親御さんの多くは、最初から「貯めること」を教えようとする傾向があります。貯めることを最初から教えてはいけません。「使うこと」が最初であるべきです。「使うこと」「稼ぐこと」をしっかりやっている親御さんでも「買えない体験をすること」、つまり破産体験を子どもにさせる人は、かなり少数派になってしまいます。

引用:21話 「稼ぎたい気持ち」に火をつける

ガチャガチャでお金ないアルドくんへ「破産体験」のアドバイスが秀逸です。

これは目から鱗でした。確かに効果ありそうですね。失敗は子どもの内に経験させた方がいいと思いました。

そして「できるだけすぐに次のチャンスを与える」と書かれています。以前紹介した本でも同じことが書かれていて大事なことだと思いました。

失敗した経験をしたあとは、なるべく間隔をあけないでもう一度挑戦して、いい経験にしてあげてください

引用:自閉症の人の自立への力を育てる

家事に報酬を

家庭で自立課題をこなした分を、工賃としてもらっていたアルドくん。
今までタダでもらっていたおやつに値段をつけお金を払うこと2年。その後小学5年生から全ての家事に報酬が伴うようにしました。

単価の高い仕事には「低頻度行動」と配置します。どんなに金欠でもまずやろうとしないものは、一番上になります(報酬が高い)。この仕事を子どもに取られるようでは計算が狂いますので、子どものやられる前に親がやってしまうべきです。
そして単価の安い仕事には「高頻度行動」と。これはすでに毎日定着している日課のようなものや好きな活動が該当します。

引用:「稼ぎたい気持ち」に火をつける

単価のレートも高くしていき、中学3年生で月6千円、高校3年生で月8万円稼がせ、その代わりに家賃・光熱費・食事代などといって7万5千円巻き上げる。

つまり払う金額は多いですが、家の中でぐるぐるお金が回っているだけです。これならできそうです。

人間っていうのは、必ずしも手にできる額の高さで幸せを感じるわけではないんですよ。自分で使うために自分で稼いでいるという感覚が大切なんですよね。

引用:「稼ぎたい気持ち」に火をつける

その通りだと思います。お金は道具であって、目的ではありませんから、やみくもに稼ぐことが幸せでなないはずです。

娘の話

娘には以前紹介した本を読み『10歳の夏休みから10年計画で家事ができる人に』を実行し、家事に対し給料としてお金を渡しました。

ただ先生のアイデアのように、頻度によって金額を分けること、家のお菓子に値段をつけてはいなかったので、取り入れてみたいと思いました。
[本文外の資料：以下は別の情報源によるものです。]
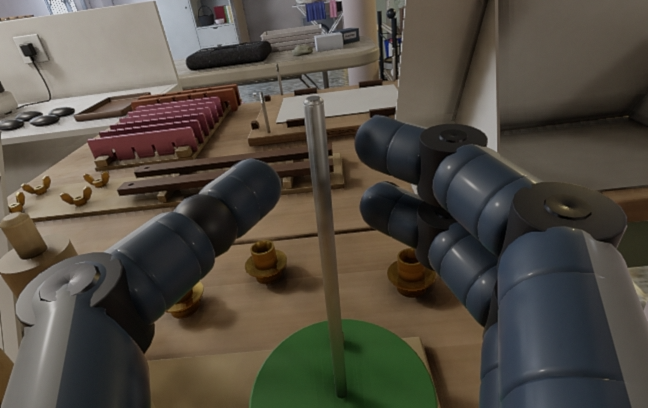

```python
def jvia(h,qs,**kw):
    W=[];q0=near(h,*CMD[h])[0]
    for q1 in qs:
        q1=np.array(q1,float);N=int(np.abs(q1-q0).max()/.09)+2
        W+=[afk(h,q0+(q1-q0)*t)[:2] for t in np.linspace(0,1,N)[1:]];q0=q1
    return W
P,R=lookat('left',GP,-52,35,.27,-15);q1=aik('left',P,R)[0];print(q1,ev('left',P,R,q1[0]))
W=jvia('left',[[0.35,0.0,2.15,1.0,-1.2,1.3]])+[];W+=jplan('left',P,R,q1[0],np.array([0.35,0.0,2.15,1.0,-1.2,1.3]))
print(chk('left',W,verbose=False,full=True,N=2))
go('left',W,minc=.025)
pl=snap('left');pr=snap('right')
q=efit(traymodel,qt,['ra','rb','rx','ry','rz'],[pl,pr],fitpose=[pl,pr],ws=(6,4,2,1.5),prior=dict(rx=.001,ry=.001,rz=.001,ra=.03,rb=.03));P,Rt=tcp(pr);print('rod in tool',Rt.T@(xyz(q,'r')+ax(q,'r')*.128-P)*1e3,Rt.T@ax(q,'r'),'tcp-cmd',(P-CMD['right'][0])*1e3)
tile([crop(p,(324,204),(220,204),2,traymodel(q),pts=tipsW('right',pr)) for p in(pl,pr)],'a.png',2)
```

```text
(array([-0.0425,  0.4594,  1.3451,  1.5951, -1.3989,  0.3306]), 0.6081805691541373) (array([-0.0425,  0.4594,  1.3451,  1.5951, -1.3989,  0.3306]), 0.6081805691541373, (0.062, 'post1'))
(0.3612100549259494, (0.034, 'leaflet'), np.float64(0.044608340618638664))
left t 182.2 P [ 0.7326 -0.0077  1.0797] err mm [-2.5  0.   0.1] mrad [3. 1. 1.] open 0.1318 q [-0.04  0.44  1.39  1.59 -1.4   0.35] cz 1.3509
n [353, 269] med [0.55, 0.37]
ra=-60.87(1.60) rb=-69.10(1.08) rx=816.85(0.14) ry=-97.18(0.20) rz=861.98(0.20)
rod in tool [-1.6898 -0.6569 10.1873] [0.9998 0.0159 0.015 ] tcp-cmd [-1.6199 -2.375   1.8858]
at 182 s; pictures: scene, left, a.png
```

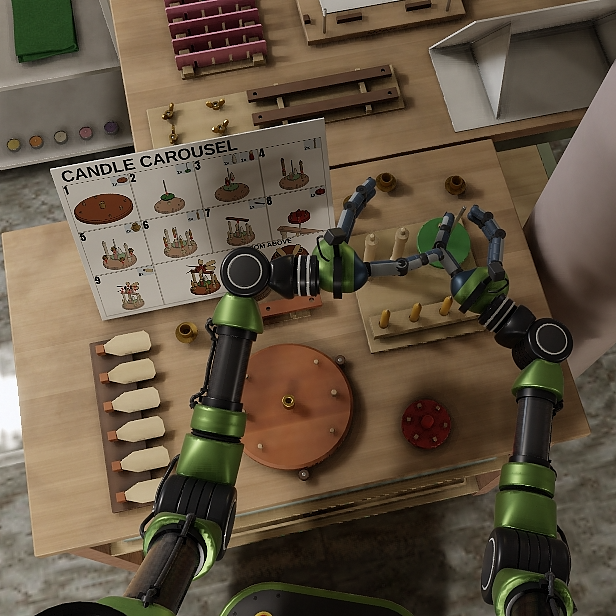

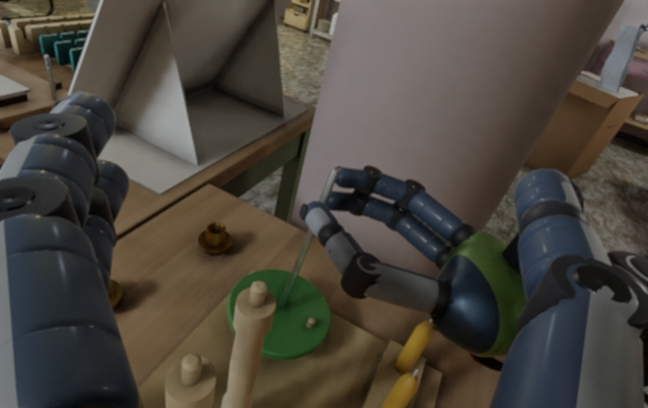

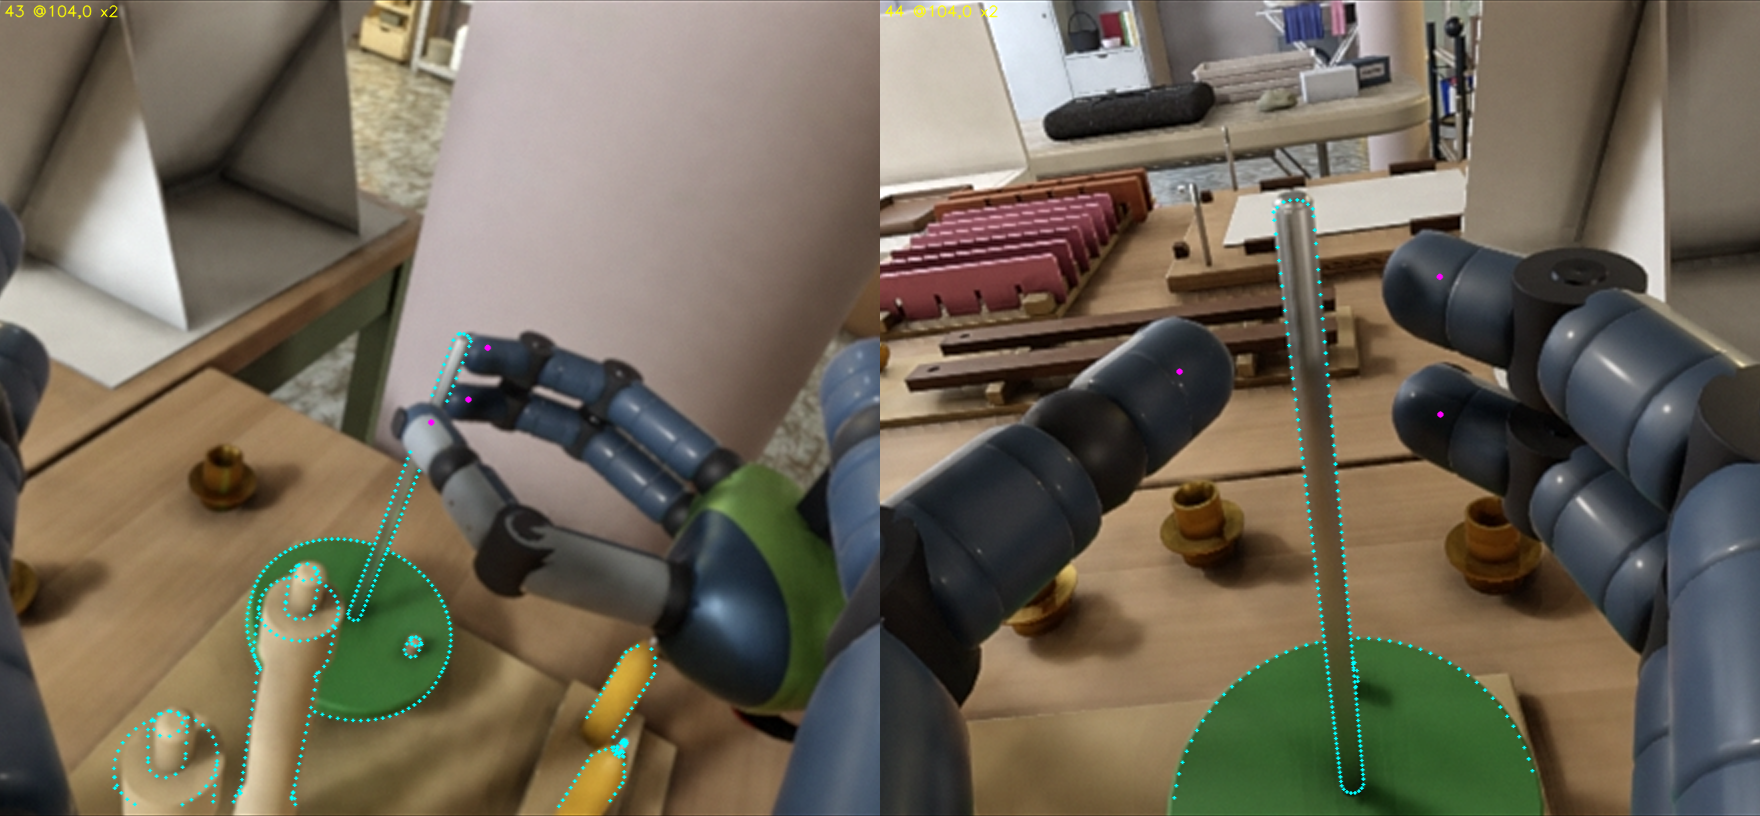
そして「破産させる経験」はいいですね。娘は以前、ATMはお金がいくらでも出る機械だと思っており、お金がなくてもATMがあるから大丈夫と考えていました。そのため娘本人の通帳をつくり、給料から一定額を貯金させてきました。しかし破産させるという発想はなかったので、これは今度やってみたいと思いました。

個別相談を希望される方は、次の注意事項FAQをご覧の上、お問い合わせください。
※原則として年齢制限があります。
※会員数に制限がかけられているので、必ず相談にのってもらえる訳ではありません。
※事前に先生の著書を読んでおく必要があります。

今回は、奥田先生の本を紹介させてもらいました。

先生のような子育てのスペシャリストは他に一人としていないでしょう。先生の他の本も読んで思うのは、子どものことを考えているからこそ、その分、親には厳しいということです。親も覚悟が試されます。

私は発達障害の子の関りには、ABAの知識は必須だと思っています。私が読んでいたABAの本は古いものが多いので、最近のABAの本はご紹介できませんが(自分が読んでいないので)、今までABAの本を1度も読んだことがない方は、いくつか読まれることをおすすめします。